It’s been three days and approximately three thousand hours since I last checked in from Lima, Peru. That’s how time passes at the Pan American Games, quickly, and with something to fill every available minute we have.
All of us photographers got to the competition venue early on cross-country day. The riders are not the only ones out there staring and staring at the obstacles for hours. We spend two to three hours walking the course and making a plan, too. It’s critical to get a few things ironed out before the first horse is on course, including how to say “I need to pass by now” in Spanish (Necisito pasar ahora) and making sure that the various volunteers, and here in Lima’s case, policemen, who were in charge of roping the lanes, knew when to actually let you by. That took some trial and error during the first few horses, as the police worked out that there were generous time blocks between each galloping horse going by.
Aside from that it was looking good until the seventh horse and rider suffered a spectacular crash at the first water complex, where a dozen photographers were parked in a photo pen mere feet away. This was unfortunate for several reasons, which I’ll get to in a minute. The fall was exactly the kind you don’t want to see; Brazil’s Ruy Fonseca, a two-time Olympian and one of the most experienced event riders competing here, came in long to a big yellow boat into water at 6A, then jumped too long over a hut in the water at B, and so was then forced to jump out of the water up a bank from a very long spot at C.
The No. 7 question rode in one stride after that on an angle over a brush vertical. Accuracy required. Ruy’s horse understandably couldn’t get to seven on the correct stride and hung a leg, resulting in a rotational fall, crushing Ruy underneath him as he flipped over. Ruy did not get up. He would later be diagnosed with a broken shoulder bone and three broken ribs. He was not wearing an air-vest and is damn lucky.
Click, click, click went the cameras. You mostly assume that the photographers are equestrian-specific professionals. But at these big events there is inevitably a Getty- or Reuters-assigned photographer mixed in among our bunch. We waited as Ruy was attended to and his uninjured horse was checked over. Horse and rider were moved off the field of play in under five minutes, thanks to a big crew of well-trained volunteers.
“It was one of the sweetest, most supportive and enthusiastic crowds I’ve seen at a three-day event.”
There were other falls during the day and many eliminations but no other need for the medics to attend to injuries. The organizers did a fantastic job putting on a beautiful day of cross-country, and when the gates opened to the public at 10 a.m., hundreds of local Peruvians came in with their families to watch and line the galloping lanes to support their riders. Actually, they supported all the riders, especially the South American ones. It was one of the sweetest, most supportive and enthusiastic crowds I’ve seen at a three-day event. The themed jumps were beautiful and the cool weather made for ideal conditions.

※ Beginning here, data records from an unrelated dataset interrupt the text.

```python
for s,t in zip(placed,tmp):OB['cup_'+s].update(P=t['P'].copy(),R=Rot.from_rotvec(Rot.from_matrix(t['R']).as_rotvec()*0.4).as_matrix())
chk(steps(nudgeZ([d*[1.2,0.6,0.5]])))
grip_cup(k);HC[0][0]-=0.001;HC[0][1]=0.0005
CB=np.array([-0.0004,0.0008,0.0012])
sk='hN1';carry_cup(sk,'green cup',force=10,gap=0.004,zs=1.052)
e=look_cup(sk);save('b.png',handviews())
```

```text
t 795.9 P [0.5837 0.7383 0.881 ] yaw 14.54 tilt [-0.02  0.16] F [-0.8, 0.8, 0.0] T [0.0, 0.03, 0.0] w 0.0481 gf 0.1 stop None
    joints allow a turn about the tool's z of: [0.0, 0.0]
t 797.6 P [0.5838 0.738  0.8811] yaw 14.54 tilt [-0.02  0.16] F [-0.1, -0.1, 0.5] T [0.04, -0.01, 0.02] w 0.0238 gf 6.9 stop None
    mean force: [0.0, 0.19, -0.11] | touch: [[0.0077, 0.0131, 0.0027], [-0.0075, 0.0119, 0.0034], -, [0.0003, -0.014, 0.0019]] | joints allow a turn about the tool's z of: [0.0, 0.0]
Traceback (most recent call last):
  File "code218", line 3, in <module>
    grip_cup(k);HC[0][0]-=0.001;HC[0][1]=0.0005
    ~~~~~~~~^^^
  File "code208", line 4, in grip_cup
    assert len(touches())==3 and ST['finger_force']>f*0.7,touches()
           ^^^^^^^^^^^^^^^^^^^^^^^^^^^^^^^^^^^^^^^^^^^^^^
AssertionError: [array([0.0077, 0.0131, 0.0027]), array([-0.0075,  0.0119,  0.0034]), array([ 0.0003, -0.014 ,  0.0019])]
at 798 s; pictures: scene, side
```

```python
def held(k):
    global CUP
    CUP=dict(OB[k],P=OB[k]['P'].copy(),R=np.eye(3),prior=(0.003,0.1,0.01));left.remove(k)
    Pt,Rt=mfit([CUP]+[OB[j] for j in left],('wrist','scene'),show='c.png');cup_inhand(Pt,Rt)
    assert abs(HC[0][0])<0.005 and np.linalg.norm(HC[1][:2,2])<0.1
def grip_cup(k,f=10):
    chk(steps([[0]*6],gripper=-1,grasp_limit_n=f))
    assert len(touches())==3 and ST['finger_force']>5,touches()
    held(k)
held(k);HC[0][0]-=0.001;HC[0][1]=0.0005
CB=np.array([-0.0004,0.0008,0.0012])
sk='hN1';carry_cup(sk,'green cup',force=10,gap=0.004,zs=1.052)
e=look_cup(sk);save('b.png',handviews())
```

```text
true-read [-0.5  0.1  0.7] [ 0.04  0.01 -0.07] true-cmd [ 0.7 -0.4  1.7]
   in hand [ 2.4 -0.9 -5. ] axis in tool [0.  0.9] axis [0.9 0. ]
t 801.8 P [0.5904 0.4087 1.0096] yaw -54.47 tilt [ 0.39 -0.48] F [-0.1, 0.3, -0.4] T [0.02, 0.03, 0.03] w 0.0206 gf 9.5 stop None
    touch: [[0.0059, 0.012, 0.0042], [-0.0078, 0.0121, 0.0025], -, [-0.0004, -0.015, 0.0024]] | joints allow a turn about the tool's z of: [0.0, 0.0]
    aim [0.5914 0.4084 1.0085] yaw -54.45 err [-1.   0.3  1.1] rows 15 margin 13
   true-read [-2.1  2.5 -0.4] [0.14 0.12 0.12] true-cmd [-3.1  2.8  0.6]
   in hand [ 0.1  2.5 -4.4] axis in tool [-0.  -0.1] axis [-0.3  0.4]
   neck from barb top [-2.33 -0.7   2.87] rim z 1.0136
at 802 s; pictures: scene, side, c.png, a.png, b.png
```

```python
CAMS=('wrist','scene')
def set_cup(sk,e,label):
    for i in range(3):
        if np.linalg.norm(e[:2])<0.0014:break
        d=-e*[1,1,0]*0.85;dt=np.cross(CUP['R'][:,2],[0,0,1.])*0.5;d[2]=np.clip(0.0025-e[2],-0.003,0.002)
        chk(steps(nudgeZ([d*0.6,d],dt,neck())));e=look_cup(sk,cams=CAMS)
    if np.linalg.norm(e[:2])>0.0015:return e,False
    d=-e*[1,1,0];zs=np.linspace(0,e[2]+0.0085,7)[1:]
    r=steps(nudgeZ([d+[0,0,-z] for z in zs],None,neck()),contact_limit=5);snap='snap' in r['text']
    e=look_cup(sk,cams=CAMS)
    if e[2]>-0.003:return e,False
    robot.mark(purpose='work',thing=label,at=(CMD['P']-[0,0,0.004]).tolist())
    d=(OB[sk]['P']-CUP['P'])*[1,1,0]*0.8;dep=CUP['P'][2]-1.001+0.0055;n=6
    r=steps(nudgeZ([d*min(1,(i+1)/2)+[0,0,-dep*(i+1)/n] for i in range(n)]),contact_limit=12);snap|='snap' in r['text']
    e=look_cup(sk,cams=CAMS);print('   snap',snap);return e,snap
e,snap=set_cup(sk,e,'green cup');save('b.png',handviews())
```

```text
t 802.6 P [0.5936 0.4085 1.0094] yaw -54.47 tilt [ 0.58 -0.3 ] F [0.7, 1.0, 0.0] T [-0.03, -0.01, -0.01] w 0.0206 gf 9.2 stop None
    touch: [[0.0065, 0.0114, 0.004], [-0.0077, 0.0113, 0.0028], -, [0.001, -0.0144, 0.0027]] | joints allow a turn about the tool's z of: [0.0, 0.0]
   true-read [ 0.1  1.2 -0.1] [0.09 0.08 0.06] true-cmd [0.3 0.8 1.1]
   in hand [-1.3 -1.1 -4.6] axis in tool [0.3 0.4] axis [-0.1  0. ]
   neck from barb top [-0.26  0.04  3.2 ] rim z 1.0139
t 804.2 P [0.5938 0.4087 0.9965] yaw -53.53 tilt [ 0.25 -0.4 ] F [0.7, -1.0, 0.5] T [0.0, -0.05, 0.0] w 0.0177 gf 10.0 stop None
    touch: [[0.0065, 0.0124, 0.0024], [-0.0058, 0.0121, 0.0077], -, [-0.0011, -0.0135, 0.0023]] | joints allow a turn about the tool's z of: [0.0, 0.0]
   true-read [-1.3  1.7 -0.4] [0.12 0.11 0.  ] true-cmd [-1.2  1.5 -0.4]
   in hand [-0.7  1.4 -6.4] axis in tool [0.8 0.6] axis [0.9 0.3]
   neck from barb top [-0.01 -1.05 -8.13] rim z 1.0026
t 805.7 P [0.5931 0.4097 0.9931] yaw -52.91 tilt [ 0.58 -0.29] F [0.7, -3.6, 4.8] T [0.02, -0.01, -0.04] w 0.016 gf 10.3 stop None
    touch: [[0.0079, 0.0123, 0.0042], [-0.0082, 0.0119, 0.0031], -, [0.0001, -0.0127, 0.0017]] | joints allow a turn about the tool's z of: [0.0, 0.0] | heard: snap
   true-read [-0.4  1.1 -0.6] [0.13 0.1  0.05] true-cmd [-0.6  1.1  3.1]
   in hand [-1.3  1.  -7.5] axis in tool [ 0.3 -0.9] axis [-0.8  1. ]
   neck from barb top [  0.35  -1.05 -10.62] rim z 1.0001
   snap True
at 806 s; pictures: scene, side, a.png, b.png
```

Four hours later, toting my camera and sweating through multiple layers from running all around the course trying my damndest to make beautiful, unique images of this sport (see top photo), I arrived back to the media center. In the time that I’d been out on course, a Reuters photographer who had been standing next to jump No. 7 had put a gruesome photo of Ruy’s horse mid-flip out on their international newswire. It spread like wildfire and had already been posted on Mexican, Peruvian, Brazilian news sites. The general public around the world had been served their impression of three-day eventing for the day, and it was a picture of a horse that looked like it was about to break its neck.
Don’t get me wrong, I took photos of Ruy’s fall as well. I was standing right there and have the whole sequence. And I believe that we should show the perfect and not so perfect moments of every sport. Just a few days ago I was chided by a coach for daring to post a dressage picture of a pirouette that looked more like a levade.
But when you’re Reuters, and you have the power to show an impression of a small sport to such a huge network, posting the type of shot that gets animal rights activists in arms with the hashtag #bestoftheday #photooftheday isn’t just annoying, it undermines all the hard work we do to show the world our sport. And if you are going to put a crash out on the newswire, the least you could do is be responsible enough to convey a few facts along with it so the world doesn’t assume that horse and rider broke their necks. “Hashtag best of the day” just doesn’t cut it. Thanks for nothing, Reuters.